Pocas aves tienen una relación tan ambivalente con los humanos como los vencejos. Por un lado, la destrucción progresiva de hábitats y recursos alimenticios, la proliferación del lucrativo comercio de "nidos comestibles de golondrinas" (los nidos de las salanganas del sudeste asiático hechos de saliva) y el uso de insecticidas y herbicidas se han convertido en una grave amenaza para muchas especies de vencejos. Por otro lado, muchas especies, como especies sinantrópicas, se benefician de la abundancia de sitios de anidación en edificaciones y plantaciones artificiales, como las palmeras.
De las aproximadamente 94 especies de Apodidae, seis están incluidas en la Lista Roja de la Unión Internacional para la Conservación de la Naturaleza (UICN), en particular cinco salanganas del género Collocalia. Esto significa que el nivel general de amenaza de las especies de la familia está por debajo del promedio de poco más del 10% de las especies de aves amenazadas a nivel mundial (STATTERSFIELD y CAPPER, 2000).
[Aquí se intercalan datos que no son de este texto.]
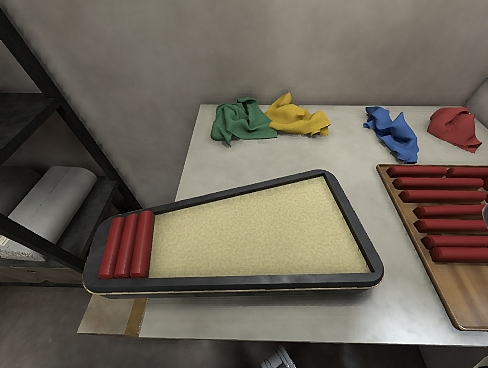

El vencejo común es una de las especies de aves que, históricamente, experimentó una rápida expansión hasta latitudes septentrionales tras la llegada de los humanos (GLUTZ y BAUER, 1980). Originalmente se reproducía en estado salvaje, donde utilizaba cavidades de árboles y nichos rocosos como lugares de anidación, y encontró condiciones de cría casi ideales en las ciudades: lugares de anidación en muros y frontones de edificios altos, protegidos de depredadores e igualmente bien aislados del frío y el calor. En algunas regiones del sur de Europa, incluso se crearon lugares de anidación especialmente para él —aunque no de forma totalmente altruista—: torres con acceso a los nidos, de las cuales, hacia el final del periodo de cría, todos los polluelos menos uno eran retirados, sacrificados y devorados (BREHM, 1922). Los lugares de cría naturales originales han perdido casi por completo su importancia para el vencejo común; hoy en día, solo quedan unas pocas colonias de anidación en árboles, por ejemplo, en Alemania, en el valle de Selke.
Sin embargo, este inicialmente sensato "oportunismo evolutivo" está ahora provocando una creciente amenaza para el vencejo común. Esta especie, que se reproduce exclusivamente en Europa, depende ahora completamente de los humanos para elegir sus lugares de anidación. Sin embargo, durante las renovaciones de edificios y las obras de techado, se destruyen y cierran cada vez más lugares para antiguas colonias de vencejos, a veces deliberadamente, a veces por pura ignorancia. Por un lado, la tendencia hacia ciudades inhóspitas y estériles avanza rápidamente, especialmente en Europa Occidental, y durante las renovaciones y nuevas construcciones, casi nunca se considera la posibilidad de crear hábitats para animales que antaño convivían con los humanos. Por otro lado, el vencejo común tiene extraordinarias dificultades para encontrar nuevos lugares de anidación, y en su lugar regresa inquebrantablemente y durante años a su lugar de anidación habitual.
Por lo tanto, es de temer que sin medidas de protección activas, estas aves, que aún hoy son comunes y que durante siglos alegraron las tardes de verano de nuestras ciudades con sus juegos aéreas y sus cantos, desaparezcan del paisaje urbano tan inevitablemente como en su día lo conquistaron.